India’s Private Capex To Fall 16.5% to Rs 9.55 Lakh Crore in FY27: Govt Survey

Published on March 24, 2026

India’s private capital expenditure (capex) is projected to decline by 16.5% to Rs 9.55 lakh crore in the fiscal year 2026-27, according to a government survey released recently. This decrease underscores the cautious stance adopted evolving economic conditions and market uncertainties.

The survey indicates that many firms are choosing to rein in their investment budgets, primarily relying on internal funds rather than seeking external financing. This shift illustrates a growing trend where businesses are prioritizing their existing resources over new capital infusions, a reflection of heightened economic apprehensions.

Businesses are increasingly focusing on their core assets and essential upgrades rather than embarking on expansive, new projects. This strategy aims to enhance operational efficiency and reduce unnecessary expenditures in a volatile market landscape. Consequently, sectors that traditionally drive private investment may witness slower growth as firms recalibrate their priorities amid shifting economic realities.

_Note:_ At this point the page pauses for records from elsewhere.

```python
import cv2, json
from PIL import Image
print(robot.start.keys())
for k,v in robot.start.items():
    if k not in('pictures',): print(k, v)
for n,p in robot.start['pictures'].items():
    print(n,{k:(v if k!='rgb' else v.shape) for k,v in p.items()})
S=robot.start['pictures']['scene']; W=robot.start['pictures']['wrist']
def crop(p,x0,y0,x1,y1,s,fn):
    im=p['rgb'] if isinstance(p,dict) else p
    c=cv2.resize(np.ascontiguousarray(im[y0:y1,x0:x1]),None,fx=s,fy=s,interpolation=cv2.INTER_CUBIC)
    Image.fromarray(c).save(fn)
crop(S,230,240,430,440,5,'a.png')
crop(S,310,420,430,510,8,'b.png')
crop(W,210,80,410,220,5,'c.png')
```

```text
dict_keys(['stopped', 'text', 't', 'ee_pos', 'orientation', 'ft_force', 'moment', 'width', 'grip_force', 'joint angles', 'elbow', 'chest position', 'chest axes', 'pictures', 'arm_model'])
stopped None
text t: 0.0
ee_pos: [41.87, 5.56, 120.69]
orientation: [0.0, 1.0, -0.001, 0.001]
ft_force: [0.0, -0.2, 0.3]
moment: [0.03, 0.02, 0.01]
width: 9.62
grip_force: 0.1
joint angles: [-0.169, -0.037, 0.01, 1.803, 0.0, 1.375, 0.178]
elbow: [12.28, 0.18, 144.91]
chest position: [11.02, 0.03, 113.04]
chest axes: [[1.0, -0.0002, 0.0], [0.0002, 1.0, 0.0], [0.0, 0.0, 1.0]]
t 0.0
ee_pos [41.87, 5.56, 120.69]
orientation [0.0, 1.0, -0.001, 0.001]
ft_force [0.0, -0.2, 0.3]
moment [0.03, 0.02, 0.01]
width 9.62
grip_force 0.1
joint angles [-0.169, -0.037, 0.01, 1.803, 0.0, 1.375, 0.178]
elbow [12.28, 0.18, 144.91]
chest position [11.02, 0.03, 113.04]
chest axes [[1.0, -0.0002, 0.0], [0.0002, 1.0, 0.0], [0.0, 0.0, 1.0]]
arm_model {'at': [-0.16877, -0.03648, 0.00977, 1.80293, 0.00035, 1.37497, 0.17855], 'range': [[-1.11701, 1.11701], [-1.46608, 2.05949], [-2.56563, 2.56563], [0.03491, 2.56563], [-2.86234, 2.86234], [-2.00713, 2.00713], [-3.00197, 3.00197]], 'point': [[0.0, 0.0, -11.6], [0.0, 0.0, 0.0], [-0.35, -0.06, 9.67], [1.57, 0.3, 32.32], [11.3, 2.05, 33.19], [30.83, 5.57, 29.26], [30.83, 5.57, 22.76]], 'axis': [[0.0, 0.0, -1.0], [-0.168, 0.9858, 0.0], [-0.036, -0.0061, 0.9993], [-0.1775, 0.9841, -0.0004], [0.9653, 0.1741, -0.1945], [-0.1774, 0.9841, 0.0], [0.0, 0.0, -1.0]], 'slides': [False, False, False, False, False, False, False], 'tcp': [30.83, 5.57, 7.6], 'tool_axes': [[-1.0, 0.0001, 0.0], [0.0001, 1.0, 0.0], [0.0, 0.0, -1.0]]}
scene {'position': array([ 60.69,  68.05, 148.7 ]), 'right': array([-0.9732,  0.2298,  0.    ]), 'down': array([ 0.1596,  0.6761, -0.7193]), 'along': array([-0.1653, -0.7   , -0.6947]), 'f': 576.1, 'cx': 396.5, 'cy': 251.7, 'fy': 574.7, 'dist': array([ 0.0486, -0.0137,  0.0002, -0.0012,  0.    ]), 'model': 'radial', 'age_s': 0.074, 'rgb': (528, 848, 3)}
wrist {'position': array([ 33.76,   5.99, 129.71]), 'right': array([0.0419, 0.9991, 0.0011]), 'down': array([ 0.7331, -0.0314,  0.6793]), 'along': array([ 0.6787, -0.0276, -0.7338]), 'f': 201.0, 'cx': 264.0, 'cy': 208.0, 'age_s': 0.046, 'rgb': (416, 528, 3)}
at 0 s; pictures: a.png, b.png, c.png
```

Analysts suggest that the decline in private capex could have broader ramifications for overall economic growth. Historically, increased capital expenditure has been a significant driver of job creation and infrastructure development. If the trend towards reduced investment persists, it may hinder India’s capability to achieve its long-term growth targets.

The survey findings come at a time when the Indian economy is navigating various challenges, including rising inflation and global economic pressures. As companies reassess their investment strategies, policymakers may need to consider measures to stimulate confidence among businesses, encouraging them to look towards more aggressive expansion plans.

For stakeholders, the implications of this projected decline in private capital expenditure are substantial. Investors and economic planners will need to monitor these trends closely, as they may signal shifts in market dynamics and investment opportunities. As firms prioritize their fundamental assets and internal efficiencies, the focus on sustainable growth will become increasingly critical in the years ahead.